Raw capacity is the total capacity on all the SSDs assigned to a Weka system cluster, e.g., 10 SSDs of 1 terabyte each have a total raw capacity of 10 terabytes. This is the total capacity available for the Weka system. This will change automatically if more hosts or SSDs are added to the system.
Net capacity is the amount of space available for user data on the SSDs in a configured Weka system. It is based on the raw capacity minus the Weka filesystem overheads for redundancy protection and other needs. This will change automatically if more hosts or SSDs are added to the system.
The stripe width is the number of blocks that share a common protection set, which can range from 3 to 16. The Weka system has a distributed, any-to-any protection. Consequently, in a system with a stripe width of 8, many groups of 8 data units spread on various hosts protect each other (rather than a group of 8 hosts forming a protection group). The stripe width is set during the cluster formation and cannot be changed. Stripe width choice impacts performance and space.
The protection level is the number of additional protection blocks added to each stripe, which can be either 2 or 4. A system with a protection level of 2 can survive 2 concurrent failures, while system data with a protection level of N+4 is protected against any concurrent 4 host/disk failures, and its availability is protected against any 4 concurrent disk failures or 2 concurrent host failures. A large protection level has space and performance implications. The protection level is set during the cluster formation and cannot be changed.
A failure domain is a group of Weka hosts, all of which can fail concurrently due to a single root cause, such as a power circuit or network switch failure. A cluster can be configured with explicit or implicit failure domains. For a system with explicit failure domains, each group of blocks that protect each other are spread on different failure domains. For a system with implicit failure domains, the group of blocks is spread on different hosts and each host is a failure domain. A system is defined with explicit or implicit failure domains during the cluster formation, and this definition cannot be changed. For a system with explicit failure domains, additional failure domains can be added, and new hosts can be added to any existing or new failure domain.
Hot spare is the number of failure domains that the system can lose, undergo a complete rebuild of data, and still maintain the same net capacity. All failure domains are always participating in storing the data, and the hot spare capacity is evenly spread within all failure domains.

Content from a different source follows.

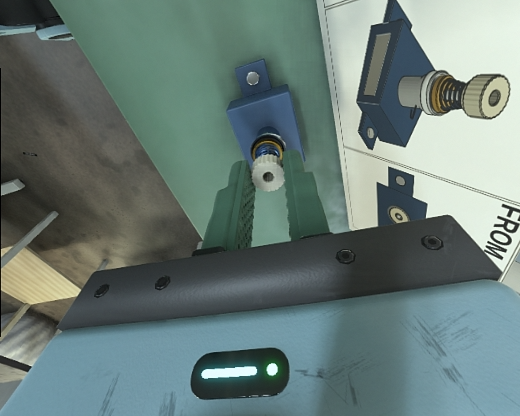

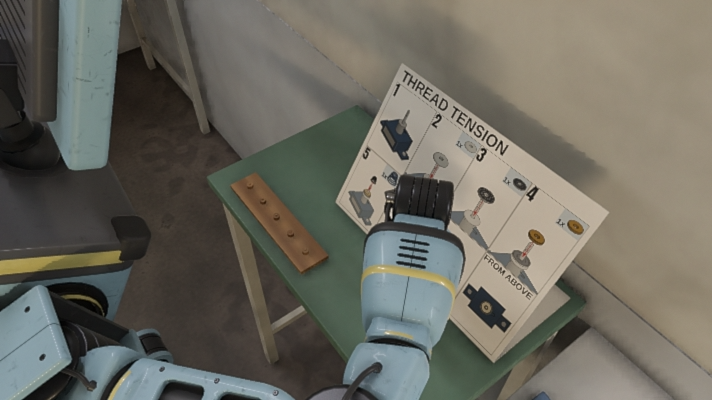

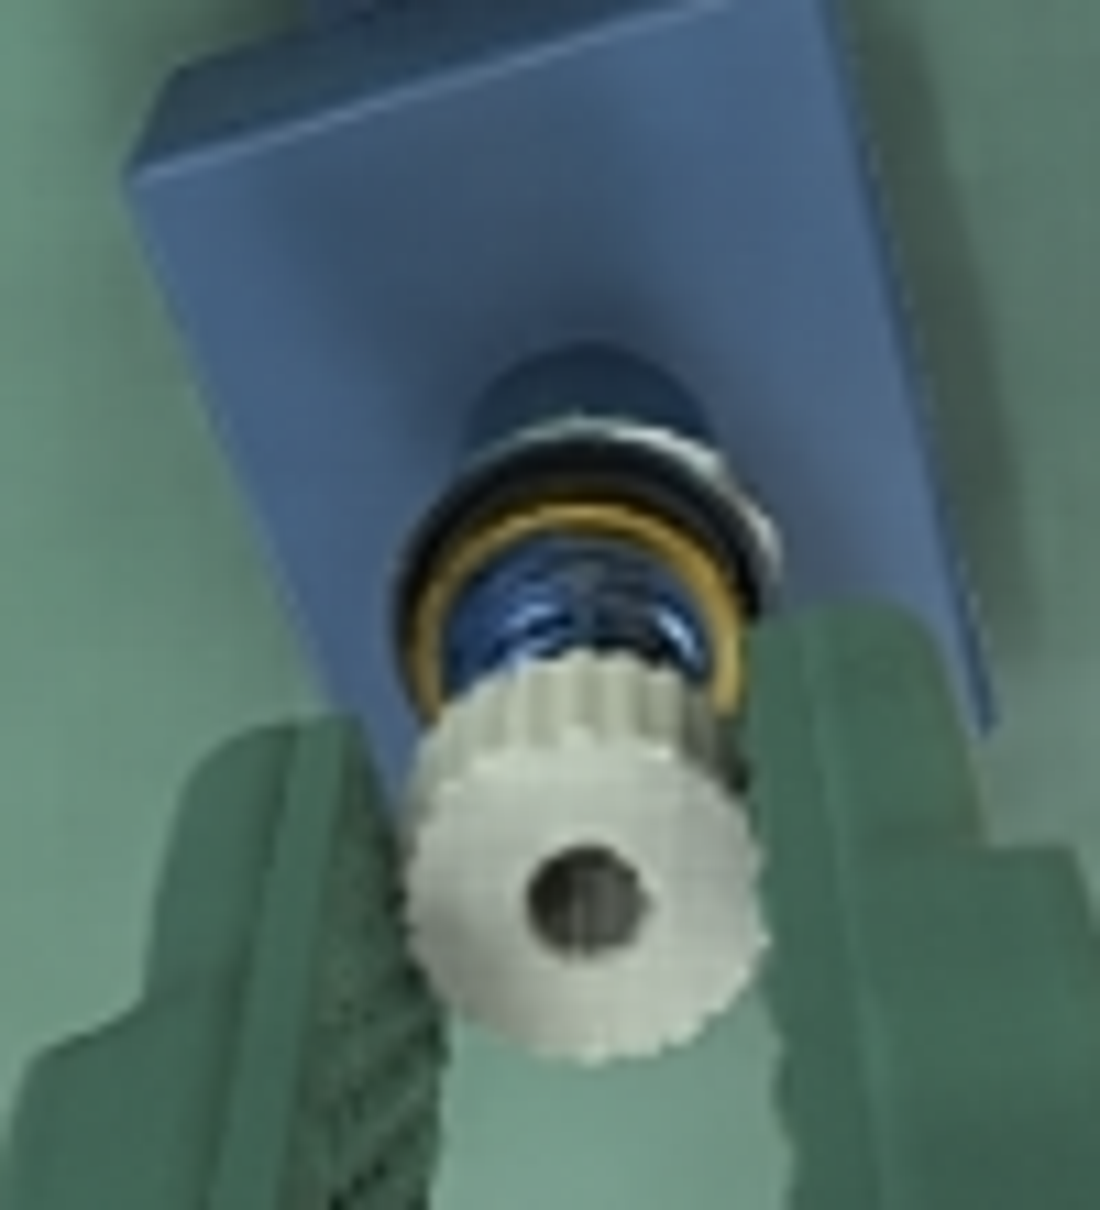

The higher the hot spare count, the more hardware required to obtain the same net capacity. On the other hand, the higher the hot spare count, the more relaxed the IT maintenance schedule for replacements. The hot spare is defined during cluster formation and can be reconfigured at any time.
After deducting the capacity for the protection and hot spares, only 90% of the remaining capacity can be used as net user capacity, with the other 10% of capacity reserved for the Weka filesystems. This is a fixed formula that cannot be configured.
Provisioned capacity is the total capacity assigned to filesystems. This includes both SSD and object store capacity.
Available capacity is the total capacity which can be used for the allocation of new filesystems, which is net capacity minus provisioned capacity.
The net capacity of the Weka system is obtained after the following three deductions performed during configuration:
Level of protection required, i.e., the amount of storage capacity to be dedicated for system protection.
Hot spare(s), i.e., the amount of storage capacity to be set aside for redundancy and to allow for rebuilding following a component failure.
Weka filesystem overhead, in order to improve overall performance.